When I hear my friends call themselves “Fat,” it hurts me because I know the destruction they are doing in their own mind. I also know how hard it is to love yourself if you are using that word still. Yet, if I had a penny for every time I called myself this word in my lifetime, I would have a bazillion-gajillion dollars by now.
Several years ago, I switched from “I’m Fat” to “I feel fat” because that’s more accurate. When I give into the urge to binge eat or I take too many rest days in a row, I begin to “feel fat,” in all its many meanings. But I am usually very careful NOT to say “I AM Fat” because 1) I don't want my kids to hear me say that 2) I know the feeling is temporary and 3) it is not remotely accurate. It isn’t accurate for anyone! Even an individual who is clinically obese (the person that most of us feel justified in calling “Fat”), is never going to get any better by bombing themselves with that destructive “F” word* because that word does not allow them to feel worthy of better health. It just doesn’t.
I am convinced that this is one of the missing pieces in the puzzle when we look at why more Americans don’t get and stay healthy. Fitness and healthy eating is often preached to us as if it is “so easy.” Just follow this diet. Just do this workout. But unless we are willing to take a good, long look at ourselves before (or as) we begin, any endeavor to “get healthier” will fail. And really knowing, accepting & loving who we are is so difficult. There is nothing easy about it. Whenever my health gets off track, I know I have lost sight of that basic concept of loving myself FIRST. Once I’m loving toward myself again then I can begin. Then, I can move my ass. Then, I can walk into my kitchen and cook something beautiful and delicious and healthy.
I know there are people using this “F” word in a subversive way to be body-positive (This cool blog is one example: http://thefatword.com/what-is-the-fat-word). There are many words in our culture that have been appropriated from the negative and re-made into affirmations of power. “Bitch,” for example, is a label that some women wear proudly because it means they aren’t submissive doormats. This kind of reclamation is tricky.
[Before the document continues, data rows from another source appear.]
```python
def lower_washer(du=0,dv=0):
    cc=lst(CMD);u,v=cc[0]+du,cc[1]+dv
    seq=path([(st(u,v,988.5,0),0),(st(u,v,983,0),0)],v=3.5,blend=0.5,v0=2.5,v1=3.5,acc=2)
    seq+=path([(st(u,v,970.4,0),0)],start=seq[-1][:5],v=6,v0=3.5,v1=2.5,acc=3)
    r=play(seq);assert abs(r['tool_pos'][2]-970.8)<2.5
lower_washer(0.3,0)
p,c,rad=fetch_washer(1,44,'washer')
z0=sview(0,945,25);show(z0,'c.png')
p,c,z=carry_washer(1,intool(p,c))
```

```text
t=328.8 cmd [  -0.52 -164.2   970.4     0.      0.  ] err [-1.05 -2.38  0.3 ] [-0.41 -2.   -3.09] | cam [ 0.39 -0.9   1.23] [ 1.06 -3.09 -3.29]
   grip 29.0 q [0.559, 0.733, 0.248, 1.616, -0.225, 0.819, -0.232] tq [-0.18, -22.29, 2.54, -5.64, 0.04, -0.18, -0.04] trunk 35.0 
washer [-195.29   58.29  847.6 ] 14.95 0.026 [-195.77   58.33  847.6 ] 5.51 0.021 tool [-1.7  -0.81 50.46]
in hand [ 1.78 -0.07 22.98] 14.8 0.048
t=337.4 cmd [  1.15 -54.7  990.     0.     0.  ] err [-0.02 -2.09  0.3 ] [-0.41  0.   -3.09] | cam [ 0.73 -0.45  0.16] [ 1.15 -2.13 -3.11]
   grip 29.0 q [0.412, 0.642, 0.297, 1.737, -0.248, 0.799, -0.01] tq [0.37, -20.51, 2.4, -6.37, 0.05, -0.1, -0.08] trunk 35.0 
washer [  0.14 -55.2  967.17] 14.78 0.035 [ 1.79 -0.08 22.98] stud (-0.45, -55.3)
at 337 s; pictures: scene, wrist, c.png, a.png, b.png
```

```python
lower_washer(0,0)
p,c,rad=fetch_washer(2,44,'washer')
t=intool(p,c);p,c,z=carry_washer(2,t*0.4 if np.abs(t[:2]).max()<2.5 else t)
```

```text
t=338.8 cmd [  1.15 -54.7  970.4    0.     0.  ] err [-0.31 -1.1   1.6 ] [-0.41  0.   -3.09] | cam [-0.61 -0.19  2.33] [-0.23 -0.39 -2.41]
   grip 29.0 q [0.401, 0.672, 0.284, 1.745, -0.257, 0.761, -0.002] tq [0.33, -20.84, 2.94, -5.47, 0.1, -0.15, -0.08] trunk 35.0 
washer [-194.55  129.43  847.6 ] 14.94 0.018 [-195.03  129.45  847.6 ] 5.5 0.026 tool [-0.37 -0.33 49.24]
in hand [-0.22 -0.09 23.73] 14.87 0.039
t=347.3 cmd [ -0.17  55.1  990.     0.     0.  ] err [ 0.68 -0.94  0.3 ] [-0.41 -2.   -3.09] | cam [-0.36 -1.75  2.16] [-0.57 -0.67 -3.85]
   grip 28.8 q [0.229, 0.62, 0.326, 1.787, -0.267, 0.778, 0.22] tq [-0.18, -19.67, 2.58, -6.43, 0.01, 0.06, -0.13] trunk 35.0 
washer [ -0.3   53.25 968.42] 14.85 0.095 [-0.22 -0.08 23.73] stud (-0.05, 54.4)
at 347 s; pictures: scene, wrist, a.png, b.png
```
I’m not convinced our minds can be appeased by what ultimately boils down to “sarcasm” in the face of decades and sometimes centuries of a word being used against us. But, it works for some people. If you are among those who feel that “Fat” is an empowering label – awesome! Be loud and proud with it then, baby! But I know for sure that many many more women use this word as a destructive weapon against themselves and others. And THIS, along with apologizing incessantly, is something women must stop doing.